Aidan stared at him suspiciously.

‘He’s right, Aidan,’ said Jenny. ‘You can’t have it all your own way.’

Aidan set down the bottle and the glasses. ‘No funny business, then,’ he said. ‘Equal measures. And you pour them right in front of me, there on the table.’

‘OK by me,’ said Donal. ‘Is that OK by you, Dad?’

‘Fine by me,’ said JJ, although the whole thing was anything but fine by him.

Donal picked up the bottle and, under Aidan’s eagle eye, poured two perfectly equal measures. Aidan reached for one of them but Donal put a hand over it.

‘Hold on a minute now,’ he said. ‘There’s something we need to sort out before we start.’

‘What’s that?’ said Aidan.

‘The key. And directions to the place where the children are being held. If you pass out, we won’t know where to find them.’

‘But I won’t pass out,’ said Aidan. ‘Never happened before. Won’t happen now.’

‘Then the deal’s off,’ said Donal. ‘No point in having a contest only one side can win.’

‘All right, all right,’ said Aidan. ‘But you don’t expect me to tell you now, do you?’

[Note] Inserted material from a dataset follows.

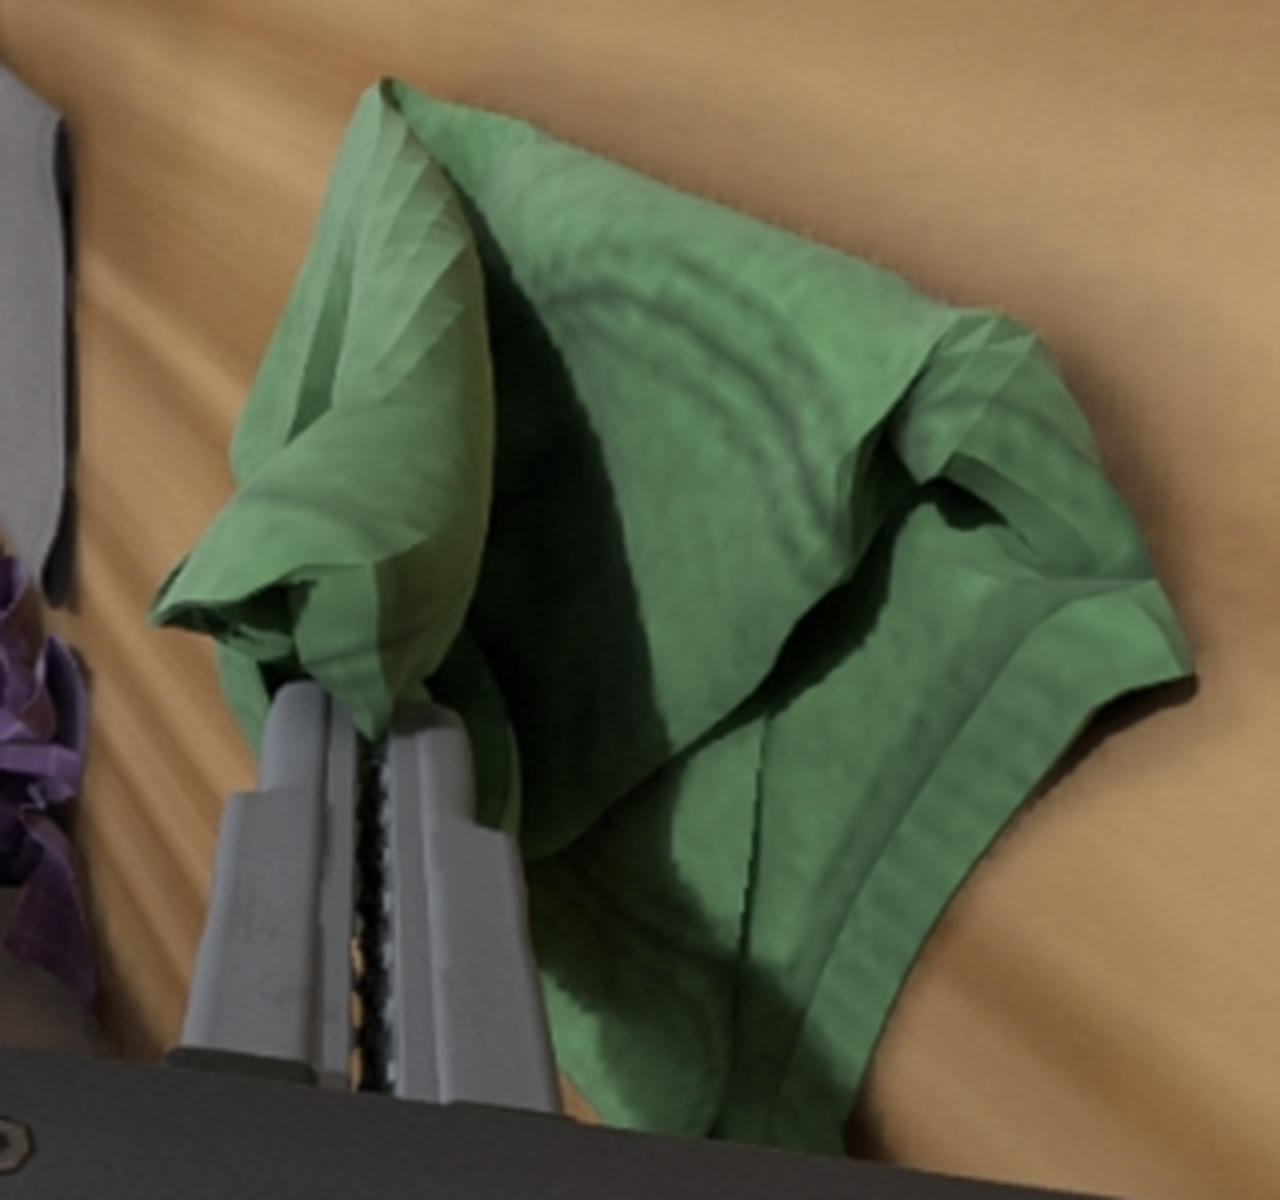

‘No,’ said Donal. ‘Write it down.’

‘Write it down?’

‘Yes. And sit on the piece of paper. If you fall, we take it. If you win, we never see it.’

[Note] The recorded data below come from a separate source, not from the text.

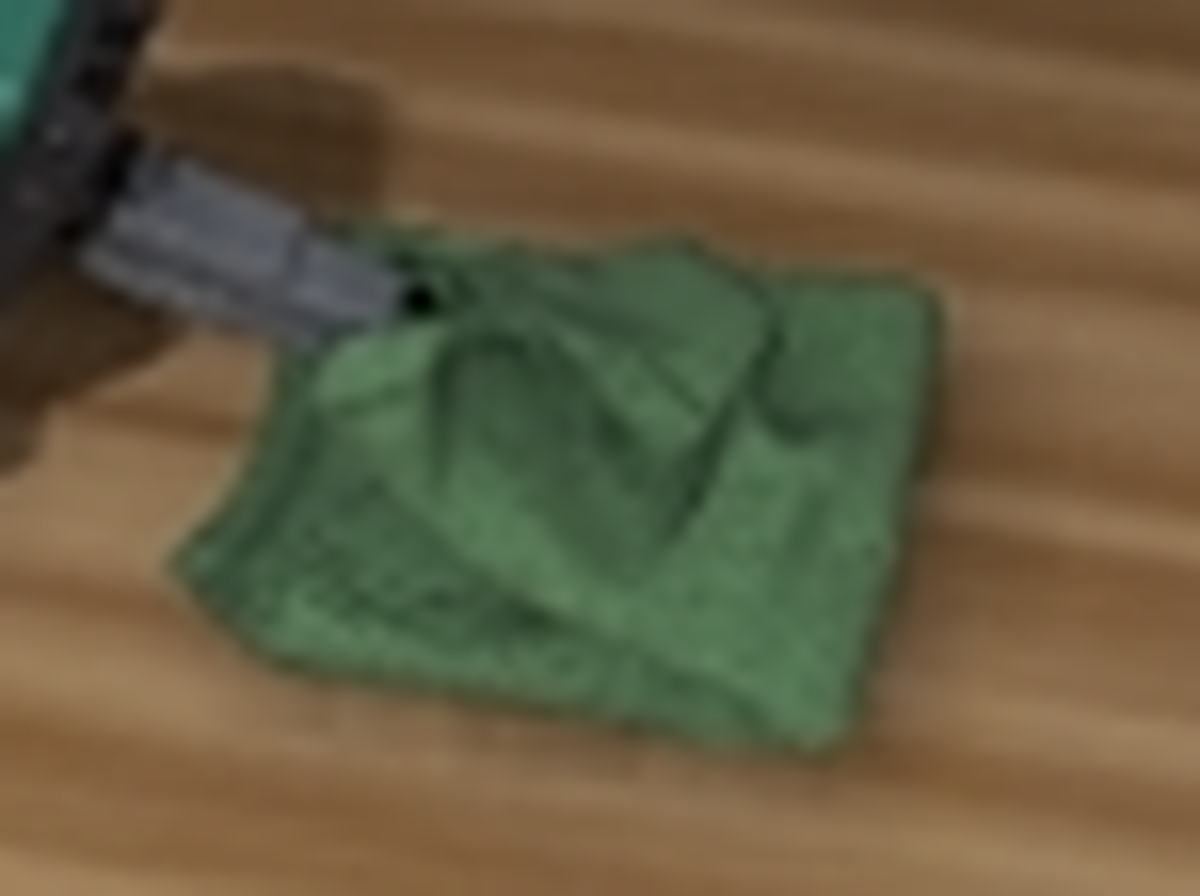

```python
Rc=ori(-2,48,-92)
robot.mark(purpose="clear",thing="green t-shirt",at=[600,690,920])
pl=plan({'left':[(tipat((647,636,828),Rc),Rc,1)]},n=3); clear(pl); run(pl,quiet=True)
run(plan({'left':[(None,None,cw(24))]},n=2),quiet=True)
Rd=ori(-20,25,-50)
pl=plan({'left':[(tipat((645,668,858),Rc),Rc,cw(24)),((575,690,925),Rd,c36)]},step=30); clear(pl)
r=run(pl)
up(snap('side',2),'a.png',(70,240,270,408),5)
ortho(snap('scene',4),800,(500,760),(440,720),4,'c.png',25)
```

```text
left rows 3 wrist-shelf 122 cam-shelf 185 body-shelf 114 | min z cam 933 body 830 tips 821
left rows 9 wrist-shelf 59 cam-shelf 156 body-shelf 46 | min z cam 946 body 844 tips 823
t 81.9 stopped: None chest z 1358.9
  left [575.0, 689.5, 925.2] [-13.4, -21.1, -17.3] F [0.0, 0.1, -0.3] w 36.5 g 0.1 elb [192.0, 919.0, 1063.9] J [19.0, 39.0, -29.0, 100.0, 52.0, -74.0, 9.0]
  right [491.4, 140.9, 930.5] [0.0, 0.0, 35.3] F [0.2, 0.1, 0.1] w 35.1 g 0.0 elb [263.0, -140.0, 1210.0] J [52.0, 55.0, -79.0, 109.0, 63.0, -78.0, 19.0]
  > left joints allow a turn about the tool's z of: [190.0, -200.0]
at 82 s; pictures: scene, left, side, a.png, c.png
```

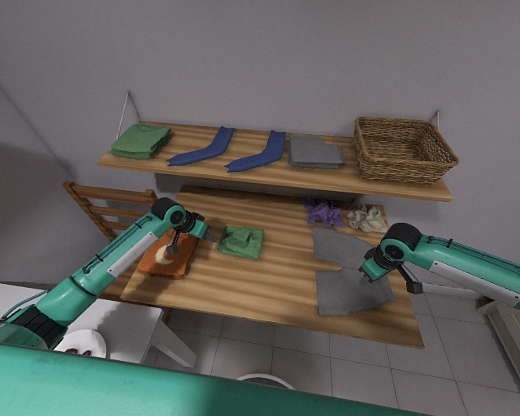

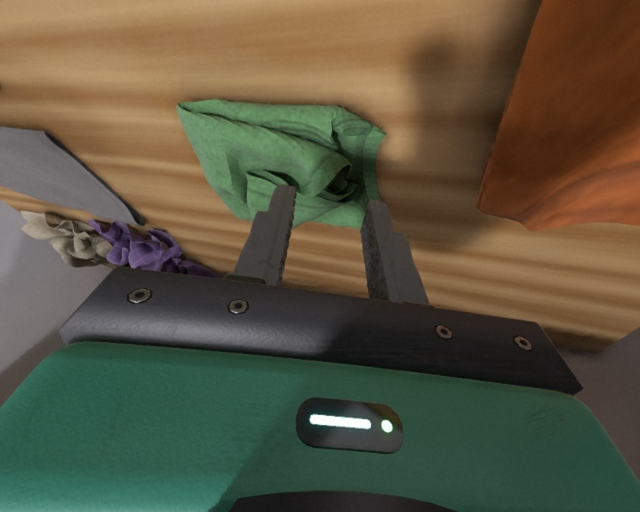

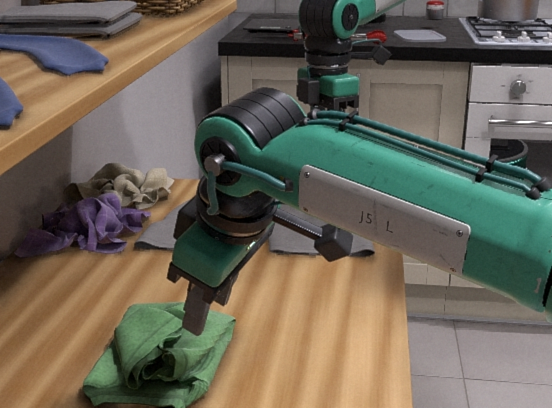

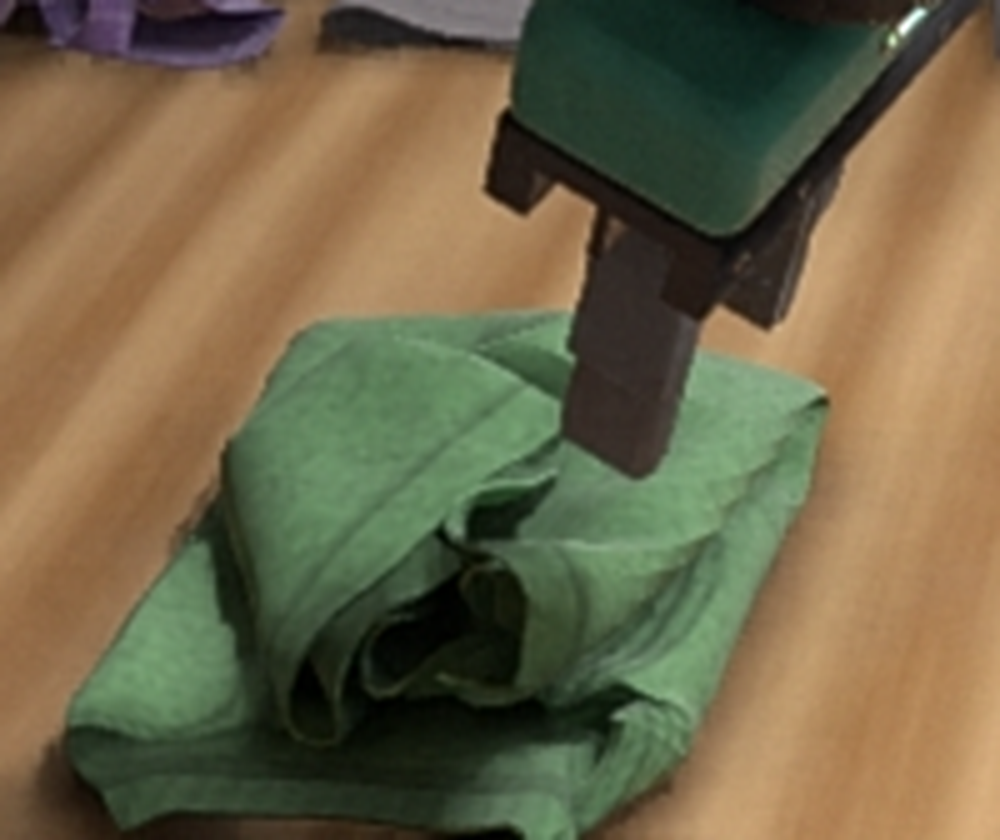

Aidan looked carefully at Donal and then at Jenny. ‘No funny business, then. You haven’t forgotten the other thing, have you? The thing in my pocket? Because it’s still there.’

‘What thing in your pocket?’ said JJ.

‘Don’t worry about it, Dad,’ said Donal. ‘We haven’t forgotten, Aidan.’

‘Right.’ Aidan took the writing pad and, without taking his left hand out of his pocket or his eyes off Donal,
wrote something on the top sheet, then tore it off and folded it.

‘And the key,’ said Jenny.

Aidan searched through the bunch of keys until he found the one he was looking for, then levered it off the ring. He wrapped it in the handwritten note, then put the little package into his back pocket. ‘Happy now?’ he said. ‘Are we finally ready?’

Donal handed one of the glasses to Aidan, then picked up the other one and turned towards JJ on the horse. The instant his back was to Aidan, he casually slopped at least half of the poitín on to the front of his jumper, where it made no impression at all on the soaking wet wool. JJ reached out his hand and Donal pushed the glass well into it, so JJ’s fingers closed right around it and hid the level of the drink.

‘Sláinte,’ said Aidan, throwing back his drink in one go. JJ followed suit, and his reaction left no doubt in anyone’s mind that there was poitín in that glass. It was throat-scorching stuff, and JJ coughed and gagged and waved his hand in front of his mouth as if he’d just bitten into a chilli pepper.

‘Nice stuff, eh, Dad?’ said Aidan. ‘We make it ourselves out the back, just like in the old days. It’s getting scarce now though, what with the shortage of spuds and all. You’re honoured to be getting a drink of it. I hope you appreciate it.’

JJ nodded weakly. His eyes were streaming and were
fixed with dread upon Donal, who was pouring the next round. But once again, as soon as he turned his back on Aidan, Donal spilled half the drink down his jumper. He did it with no sudden or obvious movements, just a careful tilt of his wrist at exactly the right moment. JJ wrapped his hand around the glass and raised it to his other son.